Their report highlights evidence of ‘parking’ – where those most difficult to get into work are ignored by the providers as the costs and problems outweigh the benefits to them.
The dwindling job market is also negatively affecting their chances of getting jobs.
Welfare to Work aims to help people who have been unemployed for over a year to find jobs. It is run by 18 prime contractors, who are paid by results; when a participant stays in work for at least six months.
In November, the first set of results showed only 3.6% of those referred to the scheme stayed in employment for six months, less than the Government’s target and even below the predicted rate of employment without Welfare to Work.
The next set of results will be released in June.
MPs called for better relationships with external stakeholders to improve the effectiveness of the programme, and the development of a much more thorough needs-based assessment of jobseekers. Alternative funding models should also be considered to recognise the upfront costs of more intensive interventions.

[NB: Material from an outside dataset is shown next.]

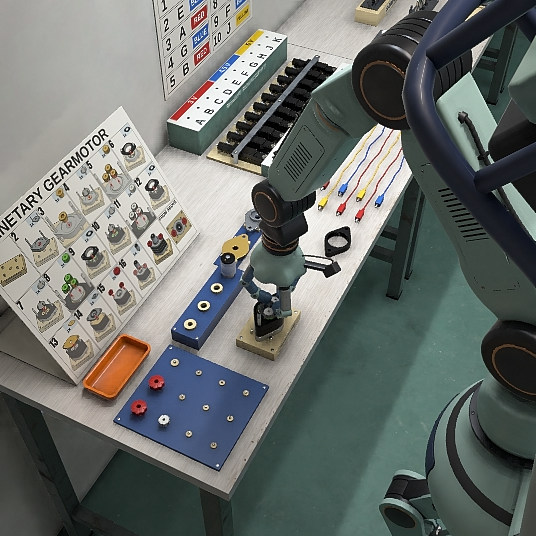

Dame Anne Begg, chairman of the committee, said: “Too often, the reality seems to be Work Programme advisers swamped by caseloads of 120-180 jobseekers and employers deluged with poorly-matched CVs and under-prepared candidates.

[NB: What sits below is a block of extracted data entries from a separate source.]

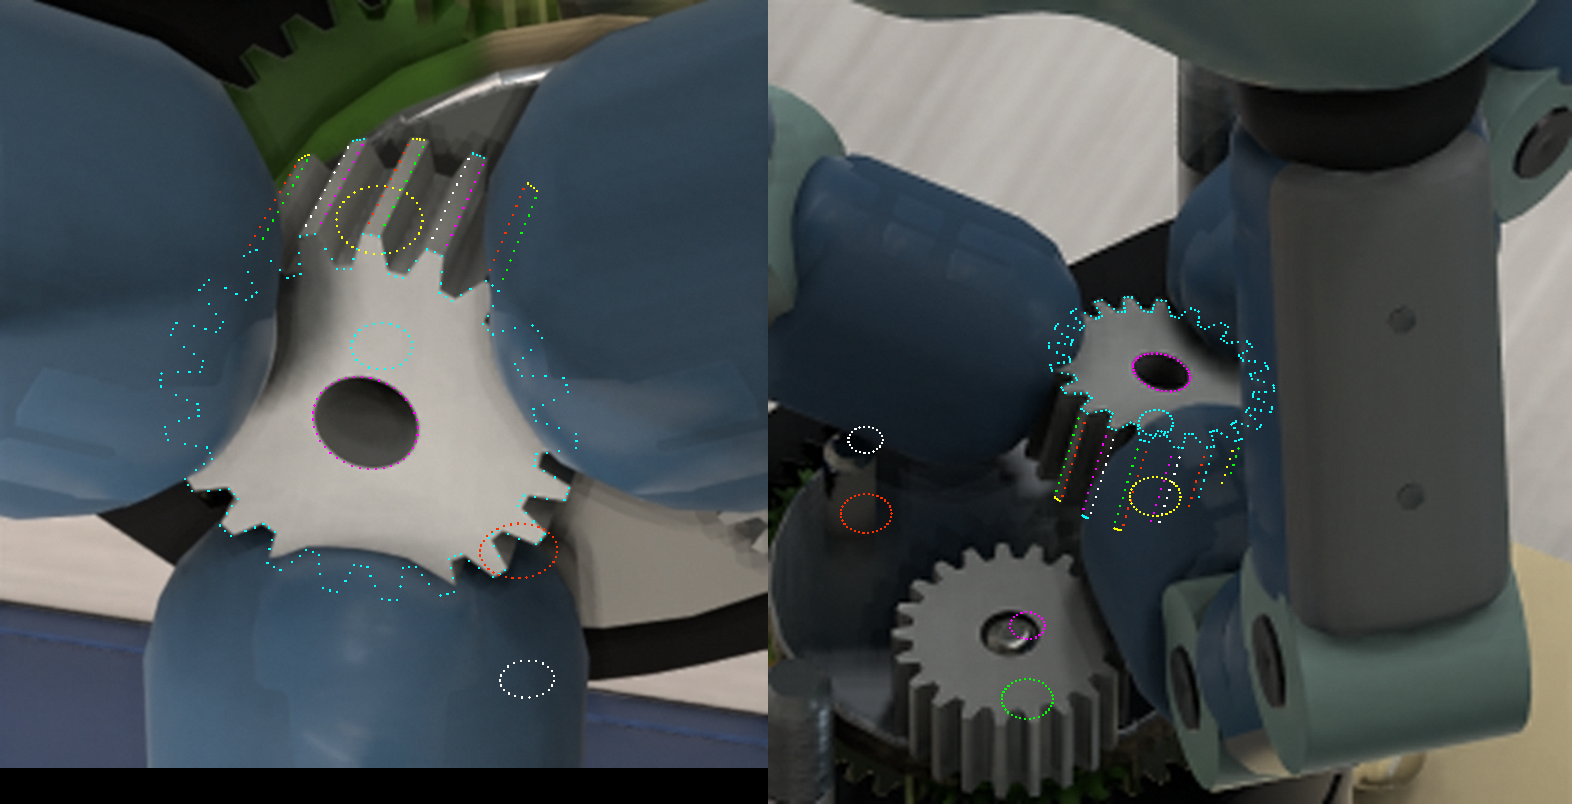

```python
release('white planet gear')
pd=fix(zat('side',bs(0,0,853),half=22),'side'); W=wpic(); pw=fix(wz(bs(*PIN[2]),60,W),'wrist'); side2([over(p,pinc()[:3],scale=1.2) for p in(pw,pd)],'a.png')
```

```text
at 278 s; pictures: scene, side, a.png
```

“Work Programme providers need to focus on preparing jobseekers for real vacancies and offering an effective recruitment solution to employers.”
The report states: “There is growing evidence that differential pricing is not having its intended impact: the Work Programme appears not to be reaching the most disadvantaged jobseekers. The current pricing structure, based largely on the type of benefit jobseekers are claiming, is a very blunt instrument for identifying jobseekers' needs.”
TUC general secretary Frances O'Grady said: “Instead of continuing to fund failing programmes, the government should introduce a job guarantee for all those facing long-term unemployment.”
But a DWP spokesman said: “The payment-by-results model goes further than any previous scheme to encourage providers to help all claimants, including the hardest to help. The key point is they earn the majority of their payment for helping someone into work and keeping them there.”